CARTA PARA O MENINO DE LUZ*
Ei,
leãozinho, vamos dançar? Por aqui as folhas não demoram a renovar
as tardes de outono. Que assim seja, pois, para que possa girar,
sempre, a roda dessa morte-vida, a propósito da sua partida, que
marcara uma série de rompimentos inevitáveis e necessárias às
relações, em si mesmas, viciadas, o que outrora nos remetera aos
ensinamentos de Buda. Para além dos nossos desejos, que se
materializavam a cada passo e a cada compasso, sob a aliança entre
uma sensibilidade e uma inteligência raramente comungadas, as
experiências acumuladas em nossa trajetória emancipada não
haveriam de anular as possibilidades de sermos surpreendidas, a
qualquer momento. Talvez porque você não projetasse as suas sombras
no mundo, jamais poderíamos mensurar o peso que se escondia por
detrás da sublimação poética mais pura, da qual trataram
Bachelard (2002) e Calvino (1990), por meios diferentes, a despeito
da densidade em nossas confissões trocadas nas intermitências de
rotinas atribuladas, pelas noites de uma estrada inquieta, a mesma
que te levaria a uma viagem sem retorno. Nunca imaginamos que
fôssemos te perder em um salto fatal, que você pudesse cair direto
dos seus sonhos, assim. Você não tem juízo, menino? Não sabia que
eles são feitos de céu e carmim? Gostaríamos de ter coragem para
voarmos ao seu lado, mas ainda me restam as agruras da vida, os
martírios em flor. Estamos a semear a terra que nos revolve às
sensações do primeiro instante, desde a incredulidade do seu nome,
ao drama que nos fez correr pela cidade vazia, atravessar templos
sagrados, enfrentar as bestas e as feras do inferno de Dante. Ainda
temos o calor do nosso último abraço, que irradiamos às luzes de
uma clínica, onde compusemos o triângulo da paz, com agulhas
espetadas. Ainda temos a espada de São Jorge, que você replantara,
para melhor guerrearmos, as pétalas coloridas das flores que você
regava, sob os nossos ares de escravas brancas, ali, onde a sua
leveza, por tão breve, fizera levitar, também, o fardo da nossa
jornada. Tudo acontecera naquele dia, em que ansiávamos por te
contar a nossa nova descoberta, sobre a possibilidade do jogo como
estratégia política de profanação, o que você fazia tão bem,
pelas algaravias
lúdico-pedagógicas, como artista e pensador.

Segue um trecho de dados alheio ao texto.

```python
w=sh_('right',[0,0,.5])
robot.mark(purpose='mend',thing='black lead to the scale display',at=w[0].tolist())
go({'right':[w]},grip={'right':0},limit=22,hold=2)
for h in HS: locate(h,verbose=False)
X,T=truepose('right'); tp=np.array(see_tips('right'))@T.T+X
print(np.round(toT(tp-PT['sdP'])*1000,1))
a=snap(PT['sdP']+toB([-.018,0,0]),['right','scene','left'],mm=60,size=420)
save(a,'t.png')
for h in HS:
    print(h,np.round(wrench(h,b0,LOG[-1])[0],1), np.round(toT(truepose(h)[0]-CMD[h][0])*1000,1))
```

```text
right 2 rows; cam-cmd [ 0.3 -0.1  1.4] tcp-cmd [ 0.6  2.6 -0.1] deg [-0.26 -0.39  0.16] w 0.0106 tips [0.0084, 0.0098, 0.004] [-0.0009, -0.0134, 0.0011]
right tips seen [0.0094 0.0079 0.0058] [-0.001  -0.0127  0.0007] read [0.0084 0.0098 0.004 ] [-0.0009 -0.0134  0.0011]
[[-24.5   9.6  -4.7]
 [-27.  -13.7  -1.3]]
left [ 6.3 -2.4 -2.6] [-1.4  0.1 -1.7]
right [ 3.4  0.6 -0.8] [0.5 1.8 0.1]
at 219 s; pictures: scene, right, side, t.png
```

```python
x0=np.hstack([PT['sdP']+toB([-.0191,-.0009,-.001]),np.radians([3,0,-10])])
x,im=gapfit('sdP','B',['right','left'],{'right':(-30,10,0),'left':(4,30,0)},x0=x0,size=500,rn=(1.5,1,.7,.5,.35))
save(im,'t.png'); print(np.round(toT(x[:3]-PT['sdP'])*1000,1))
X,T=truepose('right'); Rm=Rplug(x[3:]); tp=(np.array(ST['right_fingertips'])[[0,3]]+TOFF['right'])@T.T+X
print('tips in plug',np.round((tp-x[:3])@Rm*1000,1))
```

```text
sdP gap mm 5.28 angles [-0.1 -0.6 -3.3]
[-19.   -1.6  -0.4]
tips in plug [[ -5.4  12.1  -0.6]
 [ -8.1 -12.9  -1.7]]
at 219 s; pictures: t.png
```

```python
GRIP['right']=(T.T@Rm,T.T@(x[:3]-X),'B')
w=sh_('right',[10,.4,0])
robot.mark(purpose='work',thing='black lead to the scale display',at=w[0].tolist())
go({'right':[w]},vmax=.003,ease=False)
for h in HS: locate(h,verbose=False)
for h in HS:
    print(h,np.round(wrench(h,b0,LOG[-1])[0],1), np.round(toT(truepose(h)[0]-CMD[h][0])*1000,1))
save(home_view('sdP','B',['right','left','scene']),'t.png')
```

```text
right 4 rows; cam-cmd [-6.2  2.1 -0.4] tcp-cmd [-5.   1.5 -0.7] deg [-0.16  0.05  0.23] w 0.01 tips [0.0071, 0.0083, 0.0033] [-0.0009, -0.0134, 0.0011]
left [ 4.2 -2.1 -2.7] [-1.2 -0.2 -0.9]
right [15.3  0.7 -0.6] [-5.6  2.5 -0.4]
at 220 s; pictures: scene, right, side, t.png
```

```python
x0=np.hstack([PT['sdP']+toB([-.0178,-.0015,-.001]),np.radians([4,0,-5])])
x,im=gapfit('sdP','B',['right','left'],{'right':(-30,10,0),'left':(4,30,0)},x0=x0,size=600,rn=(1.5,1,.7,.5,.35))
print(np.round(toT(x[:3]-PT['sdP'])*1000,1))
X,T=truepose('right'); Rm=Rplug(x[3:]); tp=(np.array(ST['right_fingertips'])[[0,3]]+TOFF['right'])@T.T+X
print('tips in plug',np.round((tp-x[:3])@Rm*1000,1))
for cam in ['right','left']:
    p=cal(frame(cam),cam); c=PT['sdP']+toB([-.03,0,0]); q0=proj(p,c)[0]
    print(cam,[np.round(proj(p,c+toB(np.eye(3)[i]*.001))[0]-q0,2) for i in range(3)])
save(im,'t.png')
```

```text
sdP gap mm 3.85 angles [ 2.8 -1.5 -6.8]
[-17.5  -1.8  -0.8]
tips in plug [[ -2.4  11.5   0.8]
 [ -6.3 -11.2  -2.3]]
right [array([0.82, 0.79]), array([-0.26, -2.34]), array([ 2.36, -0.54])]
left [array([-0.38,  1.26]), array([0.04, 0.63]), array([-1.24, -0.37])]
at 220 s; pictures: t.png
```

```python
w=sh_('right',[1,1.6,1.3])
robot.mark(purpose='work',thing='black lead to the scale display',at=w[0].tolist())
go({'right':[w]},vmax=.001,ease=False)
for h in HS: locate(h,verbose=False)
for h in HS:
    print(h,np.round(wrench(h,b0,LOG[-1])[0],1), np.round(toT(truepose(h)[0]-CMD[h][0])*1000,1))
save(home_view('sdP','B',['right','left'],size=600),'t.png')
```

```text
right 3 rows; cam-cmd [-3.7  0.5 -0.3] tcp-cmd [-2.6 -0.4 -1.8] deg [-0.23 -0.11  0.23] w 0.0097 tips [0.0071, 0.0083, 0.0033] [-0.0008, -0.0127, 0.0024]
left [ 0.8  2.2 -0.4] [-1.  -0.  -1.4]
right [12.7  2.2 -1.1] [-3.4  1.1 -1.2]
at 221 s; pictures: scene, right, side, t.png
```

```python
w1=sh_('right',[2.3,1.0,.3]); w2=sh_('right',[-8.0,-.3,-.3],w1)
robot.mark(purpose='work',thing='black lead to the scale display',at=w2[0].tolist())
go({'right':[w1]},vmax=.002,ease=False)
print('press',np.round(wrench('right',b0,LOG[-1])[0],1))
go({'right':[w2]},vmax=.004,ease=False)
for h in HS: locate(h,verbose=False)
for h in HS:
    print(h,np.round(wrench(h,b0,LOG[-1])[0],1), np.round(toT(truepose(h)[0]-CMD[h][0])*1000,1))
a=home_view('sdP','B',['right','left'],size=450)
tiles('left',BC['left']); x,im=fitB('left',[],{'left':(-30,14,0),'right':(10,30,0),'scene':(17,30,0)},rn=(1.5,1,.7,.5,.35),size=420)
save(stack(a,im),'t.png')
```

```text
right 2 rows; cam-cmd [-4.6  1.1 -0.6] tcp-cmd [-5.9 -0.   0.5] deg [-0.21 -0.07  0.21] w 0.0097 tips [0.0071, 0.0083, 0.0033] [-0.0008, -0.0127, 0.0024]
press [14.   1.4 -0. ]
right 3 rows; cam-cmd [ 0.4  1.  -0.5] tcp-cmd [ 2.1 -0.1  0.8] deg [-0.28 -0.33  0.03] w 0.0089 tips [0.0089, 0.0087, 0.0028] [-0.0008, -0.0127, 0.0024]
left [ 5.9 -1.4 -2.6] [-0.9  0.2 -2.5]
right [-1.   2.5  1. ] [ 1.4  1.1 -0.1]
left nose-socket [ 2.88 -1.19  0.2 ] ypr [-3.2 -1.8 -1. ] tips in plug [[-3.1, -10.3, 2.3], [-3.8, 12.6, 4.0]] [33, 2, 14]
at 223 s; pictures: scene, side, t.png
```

Nós, que andávamos a
te querer em meio às máscaras duvidosas do carnaval, por
seu-cuidado-de-si-que-também-nos-cuidava, nós, como Genésio, filho
do vento, que nem mais a brisa acolhe,
nos tornáramos irmãs da sua delicadeza. Bem aventurada a intuição
da urgência que tivemos em te entregar as Epístolas
Profanas,
que lhe foram roubadas em um lapso de conveniência reparada, o que
nos proporcionara mais um ritual de encontro e despedida, a encomenda
insólita que, dentre outras coisas, nós te confiamos, essa palavra
que se aplica muito pouco, e o crepúsculo anônimo no qual, em vão,
te procurávamos, para curar o nosso abandono. Seguiremos a garimpar
a mito-poética-performativa, nas terras áridas dos sertões
infinitos, em memória dos seus sonhos, e a defender a epistemologia
implícita em nosso fazer, sobre o solo empobrecido de uma tradição
científica. Devemos esclarecer, ainda, que a artista não é, mesmo,
uma ser especial, senão daquele modo, que Agambem (2007) explicara
muito bem, pela comum humanidade da sua revelação, não, apenas, em
função da obra que comunica, como, também, das condições
elementares que precisa para bem fazê-lo, e que não lhe foram
dadas, a exclusão social que nos é acusada, e que nos cabe
reivindicar, pelo convencimento, todavia, frente aos discursos duros
que não cansam de repetir, sem diferenciar, toda espécie de
administrador, político e economista. Em contrapartida, não vemos
outra operária mais empenhada em seu ofício. Nós, que poderíamos
ter respondido em palavras quando você nos escrevera TE AMO,
julgávamos que pudéssemos fazê-lo com desenhos e gestos, ou,
ainda, que fosse possível amar em silêncio.
É o que nos resta, pois, os silêncios,
aquele, por nós dois, compartilhado, pela vontade radical de sermos
absolvidos de qualquer expectativa e toda culpa, pela coragem de nos
calarmos, expressivamente, para nos fazermos escutar, de outro modo.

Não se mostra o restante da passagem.